Some of you may have heard of Slavoj Žižek. Most, I suspect, have not. He’s from Slovenia and is what I would characterize as a philosophizing polymath who has written and lectured extensively on Marxism, political philosophy, and Lacanian psychoanalysis, amongst other things. Frankly, he’s pretty out there and whenever I have attempted to read his books, I find myself quickly in over my head. Either Žižek is hopelessly obtuse or I simply don’t possess the cerebral horsepower to keep up. I’m pretty sure it’s the latter.
Regardless, Žižek was in New York City recently and, after speaking with some of the Occupy Wall Street crowd, he gave a short interview with a writer for Harper’s magazine. What I found of particular interest were some comments he made regarding the modern Communist movement’s attempts to reconcile their political theory with the horrors of Stalinism. Here’s a portion of his comments excerpted from the piece published in Harper’s (http://harpers.org/archive/2011/11/hbc-90008306):
"Yes, horrible things were done in the name of communism, but it’s good to have a name to remind you of that. It’s good to be aware of the dangers. I claim that with all the anticommunism, we don’t really even have a good theory of how this mega-catastrophe called Stalinism could have happened. What went wrong? I don’t like those easy philosophical generalizations in the style of Karl Popper, who’s a Plato-totalitarian-whatever, and then Rousseau or whoever. My problem with liberal anticommunist historians is that if anything they are not critical enough [of the] Stalinist regime. Their explanation is typically liberal. They reduce it to bad people who wanted money, power, whatever.

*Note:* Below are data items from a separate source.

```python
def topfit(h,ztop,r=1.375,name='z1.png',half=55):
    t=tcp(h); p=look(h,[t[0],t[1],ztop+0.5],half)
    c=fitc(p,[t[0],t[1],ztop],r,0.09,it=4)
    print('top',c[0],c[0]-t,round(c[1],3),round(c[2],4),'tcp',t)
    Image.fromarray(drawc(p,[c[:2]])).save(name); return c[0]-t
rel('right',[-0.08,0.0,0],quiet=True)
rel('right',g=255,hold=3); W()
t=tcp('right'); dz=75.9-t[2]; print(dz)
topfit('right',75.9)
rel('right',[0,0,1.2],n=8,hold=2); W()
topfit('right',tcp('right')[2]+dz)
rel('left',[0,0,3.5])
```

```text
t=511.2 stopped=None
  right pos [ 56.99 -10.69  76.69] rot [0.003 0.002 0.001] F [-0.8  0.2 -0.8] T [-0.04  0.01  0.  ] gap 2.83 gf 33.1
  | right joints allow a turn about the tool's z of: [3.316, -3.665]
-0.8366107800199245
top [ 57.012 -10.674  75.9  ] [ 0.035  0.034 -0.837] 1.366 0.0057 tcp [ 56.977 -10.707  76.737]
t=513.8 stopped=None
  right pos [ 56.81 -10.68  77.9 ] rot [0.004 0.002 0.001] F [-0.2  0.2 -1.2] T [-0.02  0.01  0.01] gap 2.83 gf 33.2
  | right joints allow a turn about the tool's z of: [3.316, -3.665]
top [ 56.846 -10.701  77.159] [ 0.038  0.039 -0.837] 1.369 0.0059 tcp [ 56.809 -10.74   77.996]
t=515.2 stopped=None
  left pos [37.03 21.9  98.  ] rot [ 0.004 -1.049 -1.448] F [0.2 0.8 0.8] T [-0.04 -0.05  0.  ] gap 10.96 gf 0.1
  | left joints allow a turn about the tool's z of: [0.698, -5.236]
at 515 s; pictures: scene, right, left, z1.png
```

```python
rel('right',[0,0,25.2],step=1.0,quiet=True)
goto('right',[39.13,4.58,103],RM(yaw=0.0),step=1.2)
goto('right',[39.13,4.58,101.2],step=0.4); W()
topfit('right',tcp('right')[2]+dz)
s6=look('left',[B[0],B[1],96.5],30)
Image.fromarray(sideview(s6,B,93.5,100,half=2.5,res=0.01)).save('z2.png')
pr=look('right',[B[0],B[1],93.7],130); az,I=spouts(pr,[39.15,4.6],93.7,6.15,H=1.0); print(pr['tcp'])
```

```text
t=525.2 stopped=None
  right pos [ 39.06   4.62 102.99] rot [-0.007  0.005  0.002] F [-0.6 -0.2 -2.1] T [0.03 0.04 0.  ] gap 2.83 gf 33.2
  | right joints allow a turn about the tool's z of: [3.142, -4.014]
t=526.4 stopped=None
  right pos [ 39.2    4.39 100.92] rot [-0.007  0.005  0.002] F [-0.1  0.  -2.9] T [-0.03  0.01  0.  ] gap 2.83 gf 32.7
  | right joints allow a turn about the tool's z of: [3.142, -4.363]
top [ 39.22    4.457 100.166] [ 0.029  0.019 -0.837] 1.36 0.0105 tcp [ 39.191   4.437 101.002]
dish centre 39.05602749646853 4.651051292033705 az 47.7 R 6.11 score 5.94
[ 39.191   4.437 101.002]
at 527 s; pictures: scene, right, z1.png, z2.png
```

Did you see the film that I always mention? The German one who got Oscar? Life of Others? Not severe enough, I claim. We have a bad minister who wants to have the wife of the writer, so he [gets] the Stasi to follow the writer, to get something from him to get rid of him to have fully the wife. But this still reduces Communist terror surveillance to a single bad guy with some private pathology, as if beneath every evil here is some evil person who wants money, power, sex, whatever. What the film doesn’t confront is that even if there were no corrupted minister, even if all Stasi agents were relatively honest, we would have exactly the same observation, control, and so on. Because the horror of Communism, Stalinism, is not that bad people do bad things — they always do. It’s that good people do horrible things thinking they are doing something great."
Perhaps that last statement is true of any form of government, our own included.
There will always be bad people doing bad things, seeking to subvert the system for their own gain.
The tragedy is when the good people, convinced that they are doing something great, invariably commit the worst injustices and inflict the greatest harm.